The solution was an electrification project that would see passenger trains using the terminal switch to electric power before entering the confines of the station area. To build and equip this new railroad line, a consortium was formed to build the new track, bridge, and electrical system as well as to buy a fleet of locomotives to power the trains. As the New York Central was to be the station's principal operator as well as the party responsible for maintenance at its Collinwood Yard shop facilities, the New York Central tapped long time electric locomotive team ALCO-GE to design and build the required units.

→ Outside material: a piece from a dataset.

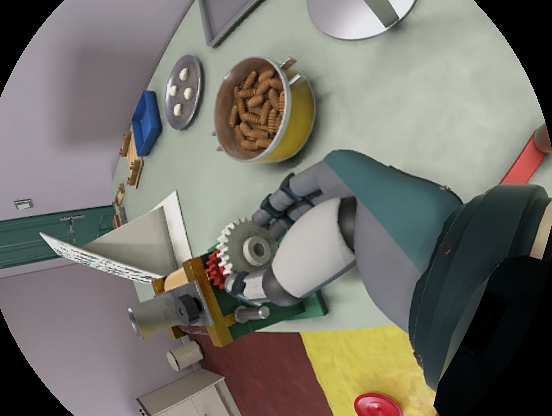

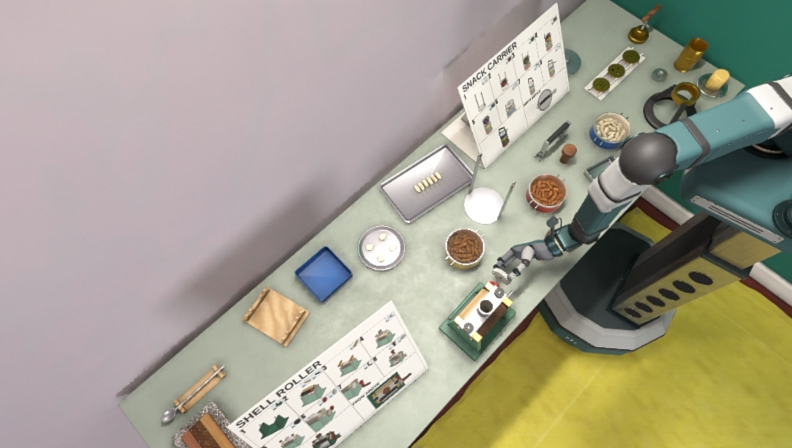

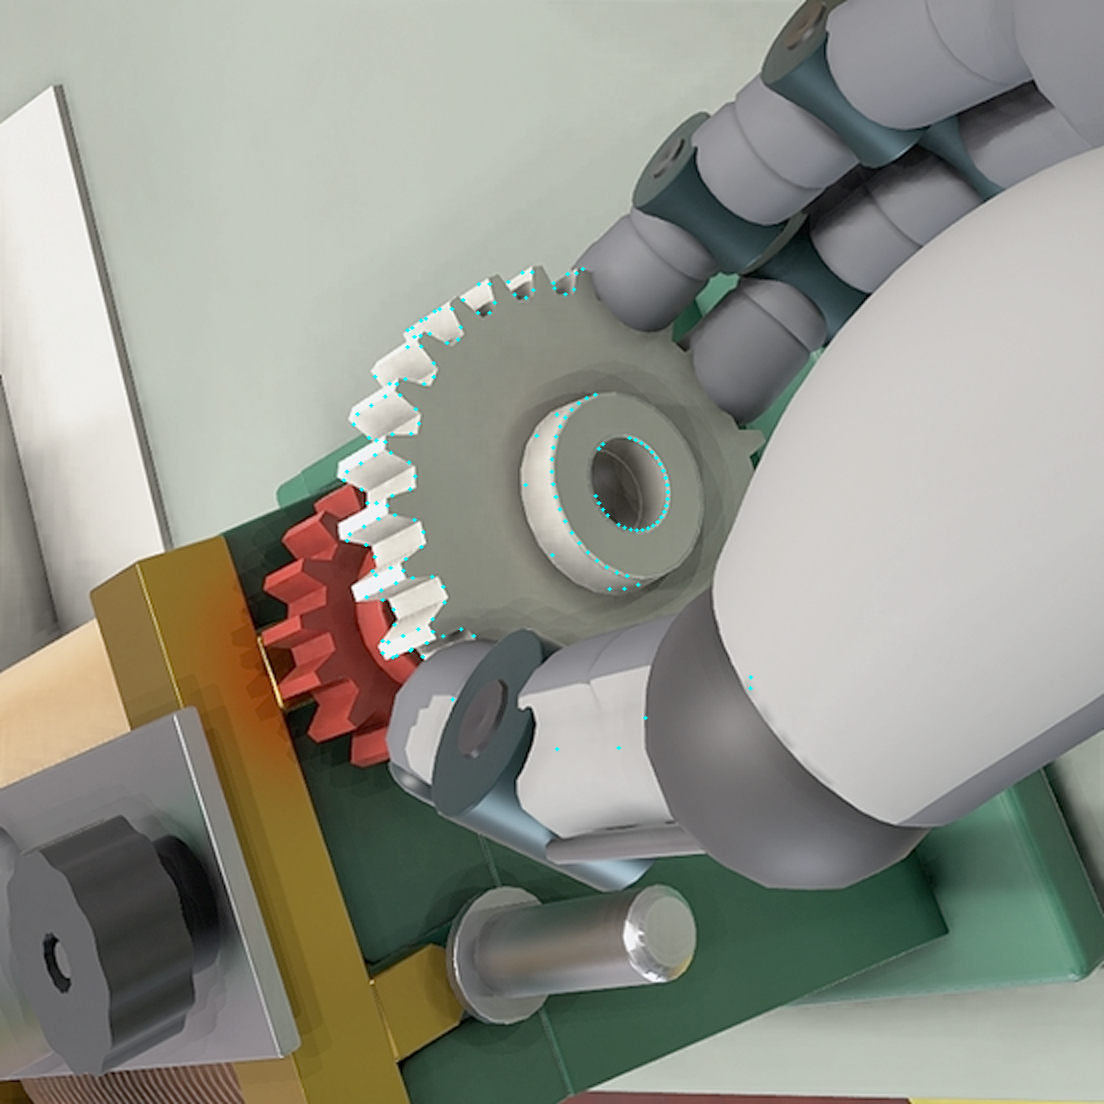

The 22 unit strong fleet of P-1a locomotives were designed for the 3000 volt DC electrification system and could develop about 3000 horsepower. The units, painted in the New York Central style but lettered for Cleveland Union Terminal, went into service in 1929 and worked for the next 20 years running from Collinwood to Linndale and back with whatever passenger train needed to stop at the station.

In 1951, as increasing use of diesel electric locomotives was making the use of electrics and their associated power changes unnecessary, the New York Central looked at converting the fleet to 660 DC third rail operation for use in its New York electrified zone, which had not seen a new delivery of a passenger locomotive since 1926. A single prototype, reclassified P-2a, was converted in the railroad's own Harmon Shops. After being proved satisfactory the remaining 20 units still in service were sent back to GE in 1955 to have the electrical equipment changed over. This work actually resulted in a rather significant weight savings with no loss of power or tractive effort. The lower-voltage motors installed, which had thinner insulation and more windings, resulted in a horsepower increase to 4243 hp.

The P-2 fleet continued in service pulling the New York Central's premier passenger trains between Croton-Harmon and Grand Central Terminal. A few survived into the Penn Central era, but after significant reductions in long distance passenger service in the 1970s the fleet was retired. All surviving units were scrapped starting in 1972 with none being preserved.